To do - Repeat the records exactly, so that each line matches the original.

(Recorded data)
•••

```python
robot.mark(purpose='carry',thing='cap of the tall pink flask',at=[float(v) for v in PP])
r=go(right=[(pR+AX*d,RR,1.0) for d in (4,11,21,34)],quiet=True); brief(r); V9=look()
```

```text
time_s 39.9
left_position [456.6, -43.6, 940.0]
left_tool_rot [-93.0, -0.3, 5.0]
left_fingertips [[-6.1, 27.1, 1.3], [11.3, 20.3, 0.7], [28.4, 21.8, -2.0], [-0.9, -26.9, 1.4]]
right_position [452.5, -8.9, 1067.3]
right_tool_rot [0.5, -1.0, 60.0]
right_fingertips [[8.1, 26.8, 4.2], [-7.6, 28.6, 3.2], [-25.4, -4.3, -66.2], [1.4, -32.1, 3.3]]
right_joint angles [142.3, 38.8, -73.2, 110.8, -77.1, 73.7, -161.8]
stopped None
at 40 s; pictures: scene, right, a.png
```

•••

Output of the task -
```python
robot.mark(purpose='carry',thing='cap of the tall pink flask',at=[float(v) for v in PP])
r=go(right=[(pR+AX*d,RR,1.0) for d in (4,11,21,34)],quiet=True); brief(r); V9=look()
```

```text
time_s 39.9
left_position [456.6, -43.6, 940.0]
left_tool_rot [-93.0, -0.3, 5.0]
left_fingertips [[-6.1, 27.1, 1.3], [11.3, 20.3, 0.7], [28.4, 21.8, -2.0], [-0.9, -26.9, 1.4]]
right_position [452.5, -8.9, 1067.3]
right_tool_rot [0.5, -1.0, 60.0]
right_fingertips [[8.1, 26.8, 4.2], [-7.6, 28.6, 3.2], [-25.4, -4.3, -66.2], [1.4, -32.1, 3.3]]
right_joint angles [142.3, 38.8, -73.2, 110.8, -77.1, 73.7, -161.8]
stopped None
at 40 s; pictures: scene, right, a.png
```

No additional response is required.